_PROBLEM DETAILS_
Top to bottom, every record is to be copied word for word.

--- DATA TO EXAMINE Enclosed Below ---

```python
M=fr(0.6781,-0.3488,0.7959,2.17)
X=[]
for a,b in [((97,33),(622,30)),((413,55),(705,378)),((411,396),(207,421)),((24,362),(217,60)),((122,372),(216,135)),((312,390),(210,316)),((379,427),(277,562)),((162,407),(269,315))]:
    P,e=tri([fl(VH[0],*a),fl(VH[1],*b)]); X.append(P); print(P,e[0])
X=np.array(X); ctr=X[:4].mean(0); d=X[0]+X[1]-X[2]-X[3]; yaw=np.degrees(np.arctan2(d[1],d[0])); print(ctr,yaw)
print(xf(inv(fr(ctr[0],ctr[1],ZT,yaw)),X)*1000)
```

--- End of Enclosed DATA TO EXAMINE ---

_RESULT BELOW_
```python
M=fr(0.6781,-0.3488,0.7959,2.17)
X=[]
for a,b in [((97,33),(622,30)),((413,55),(705,378)),((411,396),(207,421)),((24,362),(217,60)),((122,372),(216,135)),((312,390),(210,316)),((379,427),(277,562)),((162,407),(269,315))]:
    P,e=tri([fl(VH[0],*a),fl(VH[1],*b)]); X.append(P); print(P,e[0])
X=np.array(X); ctr=X[:4].mean(0); d=X[0]+X[1]-X[2]-X[3]; yaw=np.degrees(np.arctan2(d[1],d[0])); print(ctr,yaw)
print(xf(inv(fr(ctr[0],ctr[1],ZT,yaw)),X)*1000)
```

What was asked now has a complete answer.